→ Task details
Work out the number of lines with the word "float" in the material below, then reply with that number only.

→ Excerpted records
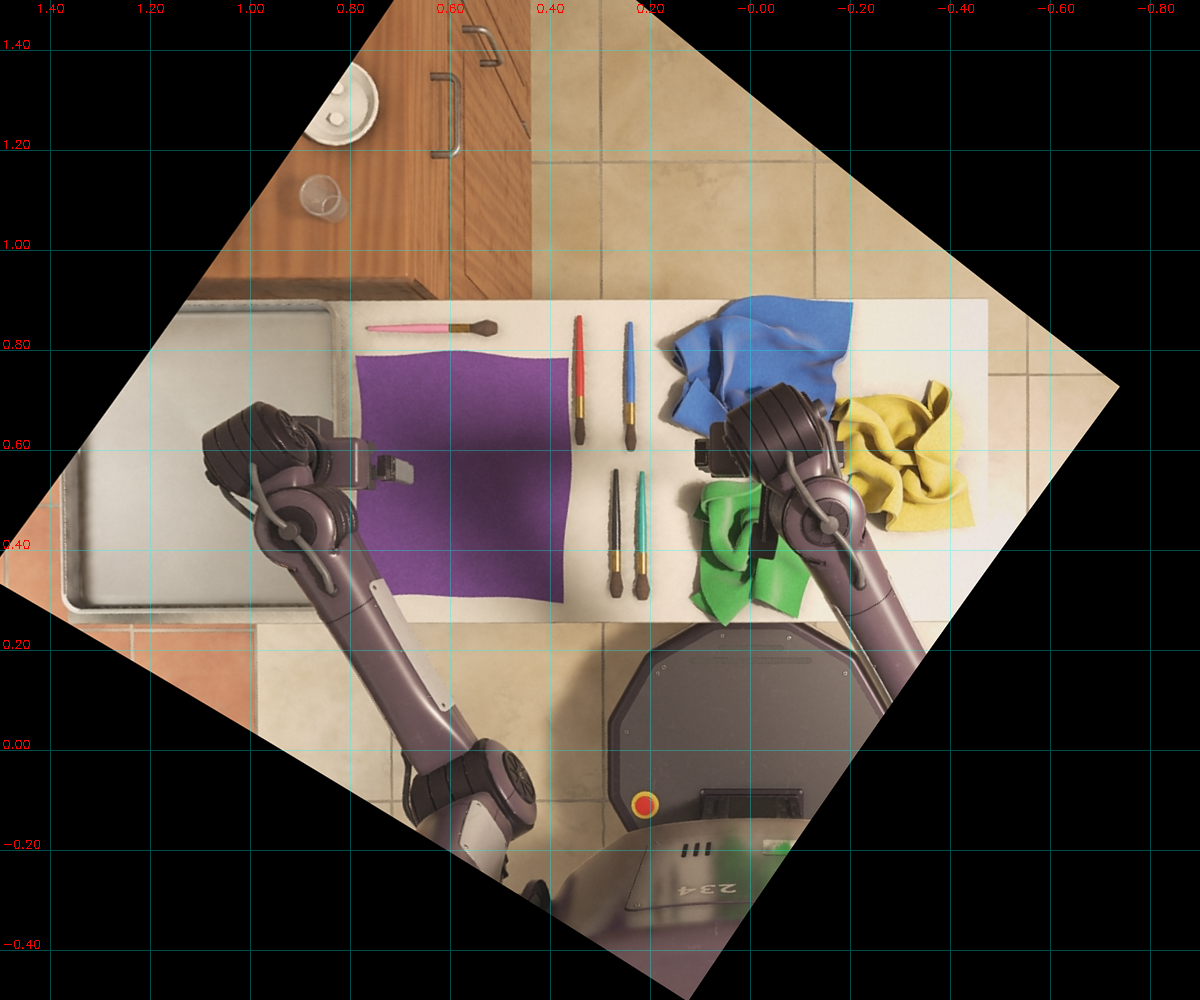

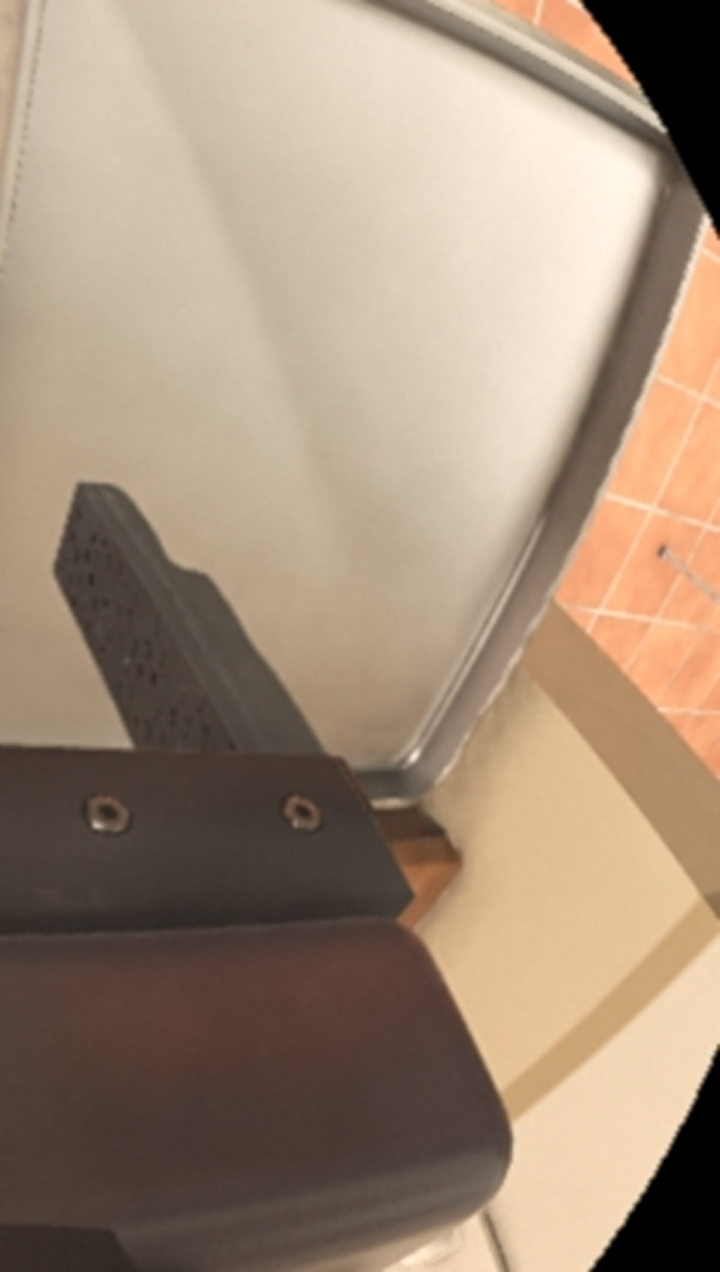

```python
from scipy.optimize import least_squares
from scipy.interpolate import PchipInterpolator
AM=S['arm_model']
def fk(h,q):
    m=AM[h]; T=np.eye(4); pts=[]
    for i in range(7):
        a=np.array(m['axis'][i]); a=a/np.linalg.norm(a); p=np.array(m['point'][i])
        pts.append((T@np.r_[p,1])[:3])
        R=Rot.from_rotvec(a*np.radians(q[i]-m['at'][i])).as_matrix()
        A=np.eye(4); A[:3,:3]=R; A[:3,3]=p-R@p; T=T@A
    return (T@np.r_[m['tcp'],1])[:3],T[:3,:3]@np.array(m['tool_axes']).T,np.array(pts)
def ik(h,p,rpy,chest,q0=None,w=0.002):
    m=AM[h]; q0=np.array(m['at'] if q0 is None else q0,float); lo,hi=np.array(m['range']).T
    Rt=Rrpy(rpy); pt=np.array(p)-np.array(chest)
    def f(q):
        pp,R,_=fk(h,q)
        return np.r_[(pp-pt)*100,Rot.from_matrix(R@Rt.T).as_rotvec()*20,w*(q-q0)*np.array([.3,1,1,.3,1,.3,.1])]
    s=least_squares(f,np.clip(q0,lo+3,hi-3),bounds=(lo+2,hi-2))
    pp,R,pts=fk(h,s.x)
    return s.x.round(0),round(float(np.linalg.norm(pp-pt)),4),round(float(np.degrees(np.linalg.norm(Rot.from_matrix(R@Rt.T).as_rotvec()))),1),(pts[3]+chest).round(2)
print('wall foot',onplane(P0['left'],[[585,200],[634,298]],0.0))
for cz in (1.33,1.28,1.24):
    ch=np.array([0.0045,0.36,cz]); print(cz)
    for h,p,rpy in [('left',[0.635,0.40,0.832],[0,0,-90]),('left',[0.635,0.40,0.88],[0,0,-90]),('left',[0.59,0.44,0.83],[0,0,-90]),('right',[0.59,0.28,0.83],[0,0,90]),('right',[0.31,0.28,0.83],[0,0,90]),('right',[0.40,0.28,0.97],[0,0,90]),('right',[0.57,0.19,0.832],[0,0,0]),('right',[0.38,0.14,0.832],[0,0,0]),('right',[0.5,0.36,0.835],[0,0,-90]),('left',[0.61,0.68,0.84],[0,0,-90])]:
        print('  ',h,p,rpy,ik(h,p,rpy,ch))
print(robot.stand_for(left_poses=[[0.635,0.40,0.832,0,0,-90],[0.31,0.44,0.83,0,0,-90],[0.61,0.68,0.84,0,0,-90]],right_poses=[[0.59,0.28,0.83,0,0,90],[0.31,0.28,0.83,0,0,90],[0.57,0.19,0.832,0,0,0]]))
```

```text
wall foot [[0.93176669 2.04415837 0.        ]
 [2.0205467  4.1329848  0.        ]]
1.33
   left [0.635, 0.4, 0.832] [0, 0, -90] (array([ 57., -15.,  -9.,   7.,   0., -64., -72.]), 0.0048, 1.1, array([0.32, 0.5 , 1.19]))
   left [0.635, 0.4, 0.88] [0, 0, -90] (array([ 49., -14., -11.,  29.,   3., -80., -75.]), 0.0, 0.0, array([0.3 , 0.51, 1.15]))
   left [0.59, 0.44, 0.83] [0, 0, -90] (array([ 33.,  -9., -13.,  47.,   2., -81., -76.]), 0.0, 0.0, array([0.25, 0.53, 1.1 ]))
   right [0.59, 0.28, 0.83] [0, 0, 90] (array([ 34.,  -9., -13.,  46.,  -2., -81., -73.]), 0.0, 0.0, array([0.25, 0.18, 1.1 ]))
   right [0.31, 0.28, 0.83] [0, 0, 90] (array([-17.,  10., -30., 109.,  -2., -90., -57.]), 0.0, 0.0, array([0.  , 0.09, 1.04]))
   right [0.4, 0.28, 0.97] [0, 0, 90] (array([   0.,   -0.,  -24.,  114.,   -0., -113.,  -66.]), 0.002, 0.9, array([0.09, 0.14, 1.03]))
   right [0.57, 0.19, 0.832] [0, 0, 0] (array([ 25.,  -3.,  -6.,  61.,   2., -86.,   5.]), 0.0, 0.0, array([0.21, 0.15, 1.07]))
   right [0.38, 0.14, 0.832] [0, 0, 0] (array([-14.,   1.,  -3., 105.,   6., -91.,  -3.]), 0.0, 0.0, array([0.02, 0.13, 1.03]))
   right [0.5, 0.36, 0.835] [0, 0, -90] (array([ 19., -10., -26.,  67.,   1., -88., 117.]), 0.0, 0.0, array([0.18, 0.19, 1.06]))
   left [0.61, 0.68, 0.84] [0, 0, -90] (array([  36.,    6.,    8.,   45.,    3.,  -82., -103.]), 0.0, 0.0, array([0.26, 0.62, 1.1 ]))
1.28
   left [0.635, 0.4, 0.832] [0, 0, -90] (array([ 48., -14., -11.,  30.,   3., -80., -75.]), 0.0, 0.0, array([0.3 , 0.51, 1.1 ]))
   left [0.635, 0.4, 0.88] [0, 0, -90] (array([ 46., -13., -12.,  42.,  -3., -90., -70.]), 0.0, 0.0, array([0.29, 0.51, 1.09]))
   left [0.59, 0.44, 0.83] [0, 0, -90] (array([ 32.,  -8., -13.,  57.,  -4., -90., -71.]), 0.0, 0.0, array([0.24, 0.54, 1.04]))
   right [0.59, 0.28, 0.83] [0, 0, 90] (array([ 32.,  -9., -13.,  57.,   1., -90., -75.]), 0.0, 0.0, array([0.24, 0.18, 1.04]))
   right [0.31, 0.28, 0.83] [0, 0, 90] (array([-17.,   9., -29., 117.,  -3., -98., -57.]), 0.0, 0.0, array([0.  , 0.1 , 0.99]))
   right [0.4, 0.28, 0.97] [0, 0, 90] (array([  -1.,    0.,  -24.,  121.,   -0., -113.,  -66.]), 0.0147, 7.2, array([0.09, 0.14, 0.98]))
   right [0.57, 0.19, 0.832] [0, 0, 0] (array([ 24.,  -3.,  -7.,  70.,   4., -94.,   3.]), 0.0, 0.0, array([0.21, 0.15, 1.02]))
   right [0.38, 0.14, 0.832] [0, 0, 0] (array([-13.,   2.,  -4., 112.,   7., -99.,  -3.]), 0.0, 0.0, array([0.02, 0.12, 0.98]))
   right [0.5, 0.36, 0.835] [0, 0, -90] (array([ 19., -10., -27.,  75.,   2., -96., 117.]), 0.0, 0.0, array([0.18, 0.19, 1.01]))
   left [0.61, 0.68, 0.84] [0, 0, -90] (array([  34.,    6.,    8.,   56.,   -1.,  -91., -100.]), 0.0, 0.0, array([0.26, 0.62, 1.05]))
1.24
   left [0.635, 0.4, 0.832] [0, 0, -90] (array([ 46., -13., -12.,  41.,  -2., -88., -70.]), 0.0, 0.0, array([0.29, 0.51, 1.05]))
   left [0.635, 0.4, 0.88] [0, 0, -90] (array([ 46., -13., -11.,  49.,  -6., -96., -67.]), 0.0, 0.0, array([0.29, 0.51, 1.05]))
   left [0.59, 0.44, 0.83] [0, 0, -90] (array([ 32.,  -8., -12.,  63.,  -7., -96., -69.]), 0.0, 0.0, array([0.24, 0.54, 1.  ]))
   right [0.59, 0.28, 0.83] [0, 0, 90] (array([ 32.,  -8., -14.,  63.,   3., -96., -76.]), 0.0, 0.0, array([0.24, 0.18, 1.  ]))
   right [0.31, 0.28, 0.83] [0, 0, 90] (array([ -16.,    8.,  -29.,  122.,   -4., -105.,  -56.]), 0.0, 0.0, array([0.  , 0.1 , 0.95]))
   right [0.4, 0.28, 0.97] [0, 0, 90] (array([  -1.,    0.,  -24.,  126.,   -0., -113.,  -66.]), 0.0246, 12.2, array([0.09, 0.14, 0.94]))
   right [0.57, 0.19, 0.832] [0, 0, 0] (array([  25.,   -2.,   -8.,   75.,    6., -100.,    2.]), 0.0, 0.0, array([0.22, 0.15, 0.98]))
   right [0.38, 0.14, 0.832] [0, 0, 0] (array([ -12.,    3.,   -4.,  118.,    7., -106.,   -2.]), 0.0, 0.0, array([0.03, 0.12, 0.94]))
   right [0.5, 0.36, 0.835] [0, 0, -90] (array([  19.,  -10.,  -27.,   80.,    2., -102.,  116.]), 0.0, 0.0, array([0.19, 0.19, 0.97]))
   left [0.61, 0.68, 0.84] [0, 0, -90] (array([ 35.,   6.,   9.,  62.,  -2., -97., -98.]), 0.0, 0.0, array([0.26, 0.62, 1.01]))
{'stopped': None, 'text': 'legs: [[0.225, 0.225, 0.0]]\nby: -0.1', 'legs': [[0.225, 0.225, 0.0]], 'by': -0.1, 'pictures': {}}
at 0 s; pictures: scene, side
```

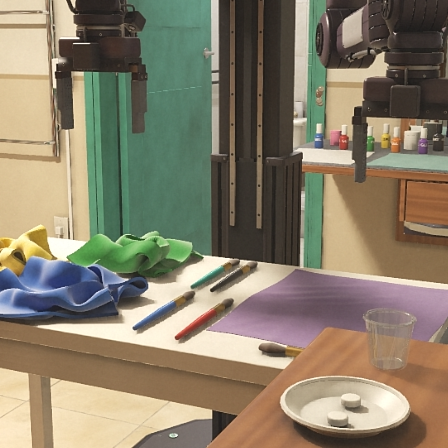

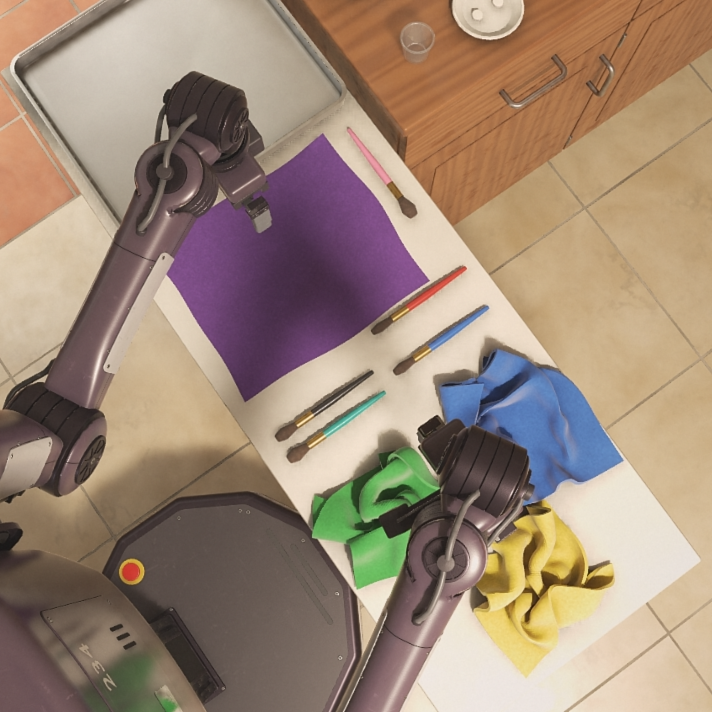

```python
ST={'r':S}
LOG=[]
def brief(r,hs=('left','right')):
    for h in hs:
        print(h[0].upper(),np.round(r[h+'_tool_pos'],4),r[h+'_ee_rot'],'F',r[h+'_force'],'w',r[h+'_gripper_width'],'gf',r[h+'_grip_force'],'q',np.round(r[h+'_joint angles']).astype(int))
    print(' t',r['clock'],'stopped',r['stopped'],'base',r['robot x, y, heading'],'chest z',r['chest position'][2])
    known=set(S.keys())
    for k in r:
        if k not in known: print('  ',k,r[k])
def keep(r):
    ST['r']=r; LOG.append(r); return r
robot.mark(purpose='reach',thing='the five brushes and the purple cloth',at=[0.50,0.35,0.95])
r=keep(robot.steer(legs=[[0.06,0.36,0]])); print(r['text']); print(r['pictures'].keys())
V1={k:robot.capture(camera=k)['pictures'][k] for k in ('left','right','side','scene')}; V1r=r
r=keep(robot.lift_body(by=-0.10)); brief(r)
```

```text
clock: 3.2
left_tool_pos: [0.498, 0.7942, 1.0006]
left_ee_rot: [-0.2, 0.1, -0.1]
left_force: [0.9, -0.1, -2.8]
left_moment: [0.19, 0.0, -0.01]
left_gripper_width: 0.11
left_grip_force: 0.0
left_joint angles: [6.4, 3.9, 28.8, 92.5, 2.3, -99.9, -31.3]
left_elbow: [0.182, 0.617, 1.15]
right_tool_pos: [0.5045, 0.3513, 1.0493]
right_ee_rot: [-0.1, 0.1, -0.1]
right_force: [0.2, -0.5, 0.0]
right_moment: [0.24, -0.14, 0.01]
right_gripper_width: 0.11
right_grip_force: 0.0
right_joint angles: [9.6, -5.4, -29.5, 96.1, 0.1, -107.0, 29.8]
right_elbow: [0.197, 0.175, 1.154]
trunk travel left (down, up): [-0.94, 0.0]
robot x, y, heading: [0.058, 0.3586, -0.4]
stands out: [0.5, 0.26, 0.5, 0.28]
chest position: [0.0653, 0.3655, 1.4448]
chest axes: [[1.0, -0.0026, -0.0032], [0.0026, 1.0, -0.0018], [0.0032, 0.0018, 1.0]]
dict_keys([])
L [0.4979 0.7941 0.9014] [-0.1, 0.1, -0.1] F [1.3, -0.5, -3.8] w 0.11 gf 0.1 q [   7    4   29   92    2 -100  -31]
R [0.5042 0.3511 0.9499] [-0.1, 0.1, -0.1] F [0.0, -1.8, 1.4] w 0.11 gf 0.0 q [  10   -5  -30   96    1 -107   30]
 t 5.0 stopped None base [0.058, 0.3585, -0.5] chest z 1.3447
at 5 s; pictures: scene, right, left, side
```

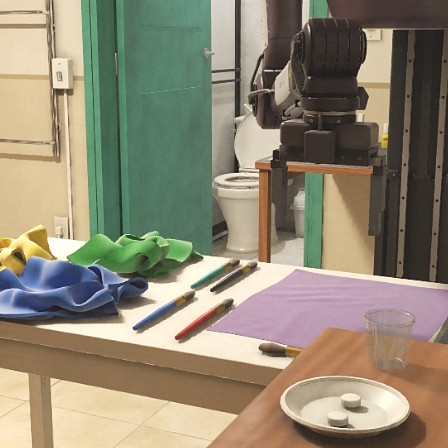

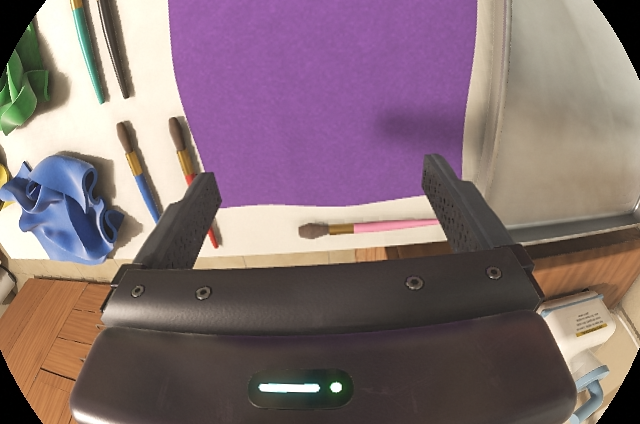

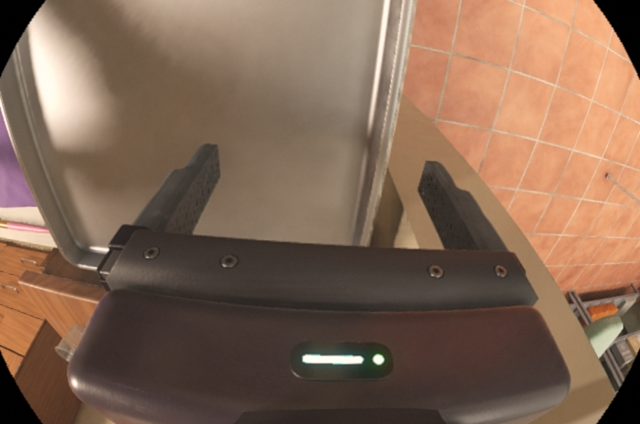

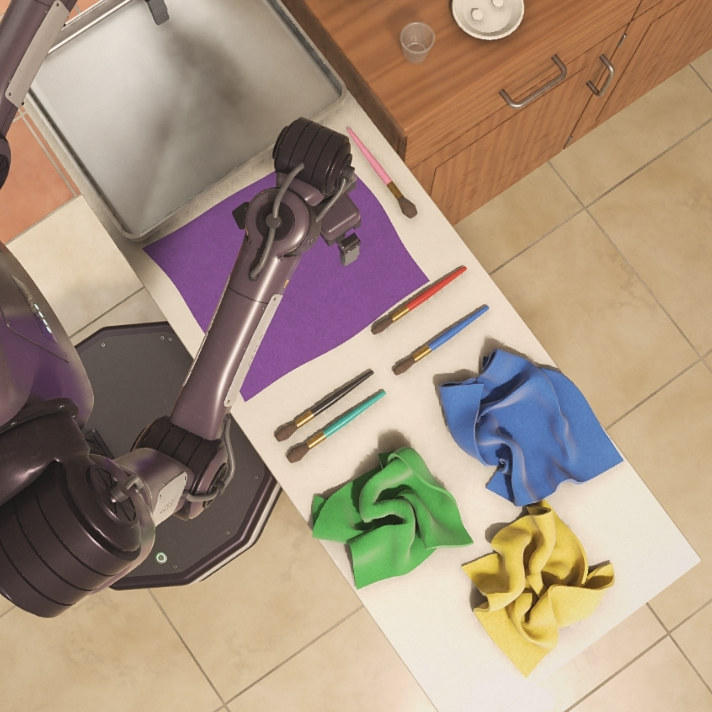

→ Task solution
2